Очевидно, что параллельная тревога, возникающая в семьях по поводу дочерей, была гораздо менее определенной в том, что касалось ее предмета, и никогда не формулировалась прямо, и тем не менее недооценить ее значение нельзя. Именно она позволяет объяснить в том числе проявляемую к тогдашнему женскому субъекту непререкаемую отцовскую строгость, носившую характер не столько дисциплинирующей жестокости, как в случае детей мужского пола, сколько в виде проявляемого отцами плохо скрываемого отвращения в случае любого непорядка, связанного с функционированием влечений дочери. Фрейд неоднократно регистрировал это отвращение со отцовской стороны, адресованное подозреваемой гомосексуальности дочери, хотя в обоих известных случаях (Доры и т. н. гомосексуальной пациентки) гомосексуальность может быть поставлена под сомнение не потому, что девушки оказались скрыто гетеросексуальными (на что рассчитывал и сам Фрейд), сколько по причине явного прохождения их состояния через описанную процедуру породнения, предполагавшего не столько однозначно лесбийский выбор, сколько поиск союзничества с другой женщиной поверх и в том числе помимо сексуального вопроса. Если гомосексуальная пациентка, с наслаждением изображавшая средневекового пажа своей пассии, традиционно причастилась практике этого союзничества через литературу, Дора совершила то же самое через живопись.

Точно так же очевидно, что именно отвращения сегодня обречены удостоиться – и при случае удостаиваются – вышеупомянутые литературные fanfictions, вторичные литературные сочинения юных девушек, не только потому, что они опираются на псевдогомосексуальную мужскую тематику, но и в силу самого характера письма, содержащего множество сентиментальных или забавных деталей, кодовых для самой писательницы и ее подруг, но для взрослых мужчин, в том числе гомосексуальных, нередко кажущихся нарочитыми, неправдоподобными или просто дурновкусными.

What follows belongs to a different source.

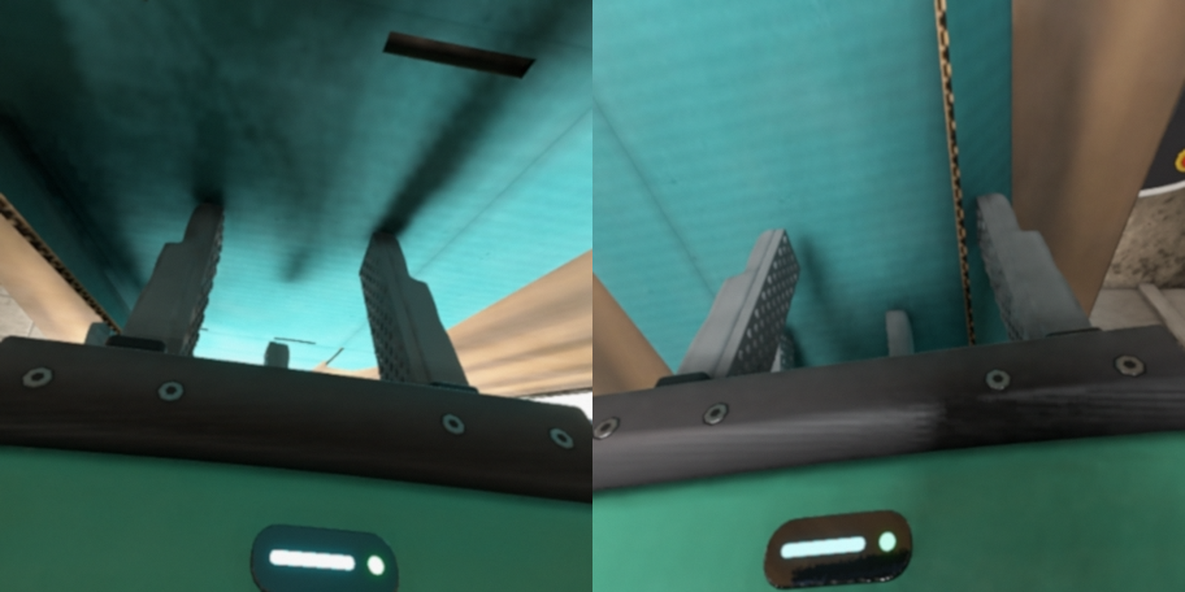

В любом случае, независимо от объяснения, испытываемое отвращение, по всей видимости, является гневной и бессильной отцовской реакций на тот факт, что женщина – и в особенности молодая девушка – в своем фантазме оказывается породнена с какими-то иными, не представленными в традиционных отношениях родства позициями. Именно это позволяет женскому субъекту совершать операции, остающиеся невозможными для носителя мужской сексуации, чья идентичность во многом зиждется на том, что уже имеющиеся позиции и типы родства он воспринимает, а после и воспроизводит в своей семье буквально, то есть женится, ждет (или нет) от жены ребенка, мирится (или нет) с существованием ее родителей и т. п. Для женского субъекта, напротив, вопрос родства является гораздо более запутанным, и достаточно малейшего толчка, колебания, чтобы эта запутанность взорвалась целым рядом последствий.

Именно на это в определенный момент обращает внимание Джудит Батлер, посвятившая женским политикам родства отдельный текст, в котором она не находит для их разъяснения никакого другого выхода, как только обратиться к исторически наиболее известному и концентрированному случаю перепроизводства и запутанности родственных позиций – к казусу дочери Эдипа, Антигоны[8].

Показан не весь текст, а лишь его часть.